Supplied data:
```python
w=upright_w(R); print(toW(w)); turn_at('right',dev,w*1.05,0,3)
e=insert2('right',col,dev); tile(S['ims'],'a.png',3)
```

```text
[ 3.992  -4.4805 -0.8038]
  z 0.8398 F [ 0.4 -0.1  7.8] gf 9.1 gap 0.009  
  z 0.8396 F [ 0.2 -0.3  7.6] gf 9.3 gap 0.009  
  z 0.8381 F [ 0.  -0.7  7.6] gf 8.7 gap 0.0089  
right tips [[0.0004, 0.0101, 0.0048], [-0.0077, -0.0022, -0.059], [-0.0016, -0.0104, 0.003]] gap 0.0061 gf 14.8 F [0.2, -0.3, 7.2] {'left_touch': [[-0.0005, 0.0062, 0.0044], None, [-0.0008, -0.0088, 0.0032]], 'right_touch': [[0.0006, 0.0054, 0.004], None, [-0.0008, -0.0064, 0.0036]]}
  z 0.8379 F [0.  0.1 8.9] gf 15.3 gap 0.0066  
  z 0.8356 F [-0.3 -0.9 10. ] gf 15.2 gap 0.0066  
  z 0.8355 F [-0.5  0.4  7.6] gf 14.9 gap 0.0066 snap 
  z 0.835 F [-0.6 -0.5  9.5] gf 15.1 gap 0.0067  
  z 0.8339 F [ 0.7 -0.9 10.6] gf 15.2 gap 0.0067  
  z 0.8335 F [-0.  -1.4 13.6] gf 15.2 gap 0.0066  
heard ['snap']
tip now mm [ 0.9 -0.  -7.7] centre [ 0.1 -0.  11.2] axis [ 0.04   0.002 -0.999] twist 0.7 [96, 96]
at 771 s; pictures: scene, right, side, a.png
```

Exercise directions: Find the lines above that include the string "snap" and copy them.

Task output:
  z 0.8355 F [-0.5  0.4  7.6] gf 14.9 gap 0.0066 snap 
heard ['snap']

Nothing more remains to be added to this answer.